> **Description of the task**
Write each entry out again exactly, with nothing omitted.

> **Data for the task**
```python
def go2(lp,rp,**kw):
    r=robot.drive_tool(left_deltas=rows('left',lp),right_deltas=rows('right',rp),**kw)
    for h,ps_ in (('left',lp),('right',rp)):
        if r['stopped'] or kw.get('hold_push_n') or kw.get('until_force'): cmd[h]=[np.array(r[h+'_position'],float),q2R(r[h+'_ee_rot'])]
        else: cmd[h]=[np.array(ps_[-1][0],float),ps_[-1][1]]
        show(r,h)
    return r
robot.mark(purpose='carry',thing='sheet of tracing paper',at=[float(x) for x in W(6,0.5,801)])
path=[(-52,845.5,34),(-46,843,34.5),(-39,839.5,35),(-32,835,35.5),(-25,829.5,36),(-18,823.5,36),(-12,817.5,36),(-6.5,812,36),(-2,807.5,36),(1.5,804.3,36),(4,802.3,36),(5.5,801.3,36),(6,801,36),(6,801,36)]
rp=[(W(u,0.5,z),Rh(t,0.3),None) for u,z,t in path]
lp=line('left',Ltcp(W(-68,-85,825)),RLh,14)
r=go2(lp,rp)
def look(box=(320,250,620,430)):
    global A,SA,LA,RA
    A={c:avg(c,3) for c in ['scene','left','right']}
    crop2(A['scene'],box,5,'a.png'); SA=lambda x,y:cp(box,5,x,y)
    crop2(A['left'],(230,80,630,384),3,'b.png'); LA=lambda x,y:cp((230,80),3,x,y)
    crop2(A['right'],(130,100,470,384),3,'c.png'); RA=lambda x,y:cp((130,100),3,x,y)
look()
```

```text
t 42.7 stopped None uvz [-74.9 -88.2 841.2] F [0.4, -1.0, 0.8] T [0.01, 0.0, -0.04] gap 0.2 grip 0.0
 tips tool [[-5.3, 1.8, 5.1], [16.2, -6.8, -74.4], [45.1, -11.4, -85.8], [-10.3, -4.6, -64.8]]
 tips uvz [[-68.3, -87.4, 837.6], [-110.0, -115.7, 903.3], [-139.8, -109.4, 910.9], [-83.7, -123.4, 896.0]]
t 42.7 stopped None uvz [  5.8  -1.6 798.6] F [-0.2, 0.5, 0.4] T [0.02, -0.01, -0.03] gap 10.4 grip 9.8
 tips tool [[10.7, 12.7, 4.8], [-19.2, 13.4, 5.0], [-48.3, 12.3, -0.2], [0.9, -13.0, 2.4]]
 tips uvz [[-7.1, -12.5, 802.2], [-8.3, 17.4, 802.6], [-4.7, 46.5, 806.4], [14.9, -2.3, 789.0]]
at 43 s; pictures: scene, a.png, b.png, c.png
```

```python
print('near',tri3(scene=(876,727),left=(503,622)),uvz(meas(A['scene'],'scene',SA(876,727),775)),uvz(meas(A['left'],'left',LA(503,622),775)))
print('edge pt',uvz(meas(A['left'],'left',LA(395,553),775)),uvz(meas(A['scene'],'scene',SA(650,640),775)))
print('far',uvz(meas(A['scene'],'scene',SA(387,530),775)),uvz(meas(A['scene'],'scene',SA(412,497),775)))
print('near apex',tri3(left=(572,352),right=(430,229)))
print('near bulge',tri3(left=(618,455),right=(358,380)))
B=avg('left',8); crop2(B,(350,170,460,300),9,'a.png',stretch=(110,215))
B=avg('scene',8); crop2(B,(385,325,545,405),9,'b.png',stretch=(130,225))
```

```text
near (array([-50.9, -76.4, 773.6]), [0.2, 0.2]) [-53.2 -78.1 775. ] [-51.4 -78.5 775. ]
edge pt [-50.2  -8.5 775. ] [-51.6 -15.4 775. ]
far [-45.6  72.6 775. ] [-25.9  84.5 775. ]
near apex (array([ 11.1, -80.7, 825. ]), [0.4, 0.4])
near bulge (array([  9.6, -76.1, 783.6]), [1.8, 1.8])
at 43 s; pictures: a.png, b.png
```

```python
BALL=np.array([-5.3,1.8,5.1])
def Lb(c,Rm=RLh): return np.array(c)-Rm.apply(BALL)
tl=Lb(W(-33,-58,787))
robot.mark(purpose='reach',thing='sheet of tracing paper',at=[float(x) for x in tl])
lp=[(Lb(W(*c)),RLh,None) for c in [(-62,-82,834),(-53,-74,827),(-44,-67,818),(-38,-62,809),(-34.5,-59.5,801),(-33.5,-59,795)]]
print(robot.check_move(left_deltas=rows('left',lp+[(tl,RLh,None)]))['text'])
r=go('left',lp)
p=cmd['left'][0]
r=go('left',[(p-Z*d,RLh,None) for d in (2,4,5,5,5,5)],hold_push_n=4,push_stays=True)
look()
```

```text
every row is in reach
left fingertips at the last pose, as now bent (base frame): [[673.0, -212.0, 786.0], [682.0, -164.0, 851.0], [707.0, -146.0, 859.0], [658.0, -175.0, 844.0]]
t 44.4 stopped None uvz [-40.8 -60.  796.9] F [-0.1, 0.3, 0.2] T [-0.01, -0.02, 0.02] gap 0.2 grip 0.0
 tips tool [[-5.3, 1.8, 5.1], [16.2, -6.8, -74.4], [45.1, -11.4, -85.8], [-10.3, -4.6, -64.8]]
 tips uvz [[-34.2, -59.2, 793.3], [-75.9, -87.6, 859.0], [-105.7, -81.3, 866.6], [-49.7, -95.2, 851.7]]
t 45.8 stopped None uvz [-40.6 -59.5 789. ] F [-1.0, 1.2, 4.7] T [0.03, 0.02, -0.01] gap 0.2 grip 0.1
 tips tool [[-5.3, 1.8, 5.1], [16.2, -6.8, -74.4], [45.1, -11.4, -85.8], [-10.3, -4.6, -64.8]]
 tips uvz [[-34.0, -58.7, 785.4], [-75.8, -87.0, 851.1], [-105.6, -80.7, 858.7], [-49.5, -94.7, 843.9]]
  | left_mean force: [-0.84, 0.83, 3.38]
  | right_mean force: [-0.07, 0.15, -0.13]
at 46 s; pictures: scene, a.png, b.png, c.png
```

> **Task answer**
```python
def go2(lp,rp,**kw):
    r=robot.drive_tool(left_deltas=rows('left',lp),right_deltas=rows('right',rp),**kw)
    for h,ps_ in (('left',lp),('right',rp)):
        if r['stopped'] or kw.get('hold_push_n') or kw.get('until_force'): cmd[h]=[np.array(r[h+'_position'],float),q2R(r[h+'_ee_rot'])]
        else: cmd[h]=[np.array(ps_[-1][0],float),ps_[-1][1]]
        show(r,h)
    return r
robot.mark(purpose='carry',thing='sheet of tracing paper',at=[float(x) for x in W(6,0.5,801)])
path=[(-52,845.5,34),(-46,843,34.5),(-39,839.5,35),(-32,835,35.5),(-25,829.5,36),(-18,823.5,36),(-12,817.5,36),(-6.5,812,36),(-2,807.5,36),(1.5,804.3,36),(4,802.3,36),(5.5,801.3,36),(6,801,36),(6,801,36)]
rp=[(W(u,0.5,z),Rh(t,0.3),None) for u,z,t in path]
lp=line('left',Ltcp(W(-68,-85,825)),RLh,14)
r=go2(lp,rp)
def look(box=(320,250,620,430)):
    global A,SA,LA,RA
    A={c:avg(c,3) for c in ['scene','left','right']}
    crop2(A['scene'],box,5,'a.png'); SA=lambda x,y:cp(box,5,x,y)
    crop2(A['left'],(230,80,630,384),3,'b.png'); LA=lambda x,y:cp((230,80),3,x,y)
    crop2(A['right'],(130,100,470,384),3,'c.png'); RA=lambda x,y:cp((130,100),3,x,y)
look()
```

```text
t 42.7 stopped None uvz [-74.9 -88.2 841.2] F [0.4, -1.0, 0.8] T [0.01, 0.0, -0.04] gap 0.2 grip 0.0
 tips tool [[-5.3, 1.8, 5.1], [16.2, -6.8, -74.4], [45.1, -11.4, -85.8], [-10.3, -4.6, -64.8]]
 tips uvz [[-68.3, -87.4, 837.6], [-110.0, -115.7, 903.3], [-139.8, -109.4, 910.9], [-83.7, -123.4, 896.0]]
t 42.7 stopped None uvz [  5.8  -1.6 798.6] F [-0.2, 0.5, 0.4] T [0.02, -0.01, -0.03] gap 10.4 grip 9.8
 tips tool [[10.7, 12.7, 4.8], [-19.2, 13.4, 5.0], [-48.3, 12.3, -0.2], [0.9, -13.0, 2.4]]
 tips uvz [[-7.1, -12.5, 802.2], [-8.3, 17.4, 802.6], [-4.7, 46.5, 806.4], [14.9, -2.3, 789.0]]
at 43 s; pictures: scene, a.png, b.png, c.png
```

```python
print('near',tri3(scene=(876,727),left=(503,622)),uvz(meas(A['scene'],'scene',SA(876,727),775)),uvz(meas(A['left'],'left',LA(503,622),775)))
print('edge pt',uvz(meas(A['left'],'left',LA(395,553),775)),uvz(meas(A['scene'],'scene',SA(650,640),775)))
print('far',uvz(meas(A['scene'],'scene',SA(387,530),775)),uvz(meas(A['scene'],'scene',SA(412,497),775)))
print('near apex',tri3(left=(572,352),right=(430,229)))
print('near bulge',tri3(left=(618,455),right=(358,380)))
B=avg('left',8); crop2(B,(350,170,460,300),9,'a.png',stretch=(110,215))
B=avg('scene',8); crop2(B,(385,325,545,405),9,'b.png',stretch=(130,225))
```

```text
near (array([-50.9, -76.4, 773.6]), [0.2, 0.2]) [-53.2 -78.1 775. ] [-51.4 -78.5 775. ]
edge pt [-50.2  -8.5 775. ] [-51.6 -15.4 775. ]
far [-45.6  72.6 775. ] [-25.9  84.5 775. ]
near apex (array([ 11.1, -80.7, 825. ]), [0.4, 0.4])
near bulge (array([  9.6, -76.1, 783.6]), [1.8, 1.8])
at 43 s; pictures: a.png, b.png
```

```python
BALL=np.array([-5.3,1.8,5.1])
def Lb(c,Rm=RLh): return np.array(c)-Rm.apply(BALL)
tl=Lb(W(-33,-58,787))
robot.mark(purpose='reach',thing='sheet of tracing paper',at=[float(x) for x in tl])
lp=[(Lb(W(*c)),RLh,None) for c in [(-62,-82,834),(-53,-74,827),(-44,-67,818),(-38,-62,809),(-34.5,-59.5,801),(-33.5,-59,795)]]
print(robot.check_move(left_deltas=rows('left',lp+[(tl,RLh,None)]))['text'])
r=go('left',lp)
p=cmd['left'][0]
r=go('left',[(p-Z*d,RLh,None) for d in (2,4,5,5,5,5)],hold_push_n=4,push_stays=True)
look()
```

```text
every row is in reach
left fingertips at the last pose, as now bent (base frame): [[673.0, -212.0, 786.0], [682.0, -164.0, 851.0], [707.0, -146.0, 859.0], [658.0, -175.0, 844.0]]
t 44.4 stopped None uvz [-40.8 -60.  796.9] F [-0.1, 0.3, 0.2] T [-0.01, -0.02, 0.02] gap 0.2 grip 0.0
 tips tool [[-5.3, 1.8, 5.1], [16.2, -6.8, -74.4], [45.1, -11.4, -85.8], [-10.3, -4.6, -64.8]]
 tips uvz [[-34.2, -59.2, 793.3], [-75.9, -87.6, 859.0], [-105.7, -81.3, 866.6], [-49.7, -95.2, 851.7]]
t 45.8 stopped None uvz [-40.6 -59.5 789. ] F [-1.0, 1.2, 4.7] T [0.03, 0.02, -0.01] gap 0.2 grip 0.1
 tips tool [[-5.3, 1.8, 5.1], [16.2, -6.8, -74.4], [45.1, -11.4, -85.8], [-10.3, -4.6, -64.8]]
 tips uvz [[-34.0, -58.7, 785.4], [-75.8, -87.0, 851.1], [-105.6, -80.7, 858.7], [-49.5, -94.7, 843.9]]
  | left_mean force: [-0.84, 0.83, 3.38]
  | right_mean force: [-0.07, 0.15, -0.13]
at 46 s; pictures: scene, a.png, b.png, c.png
```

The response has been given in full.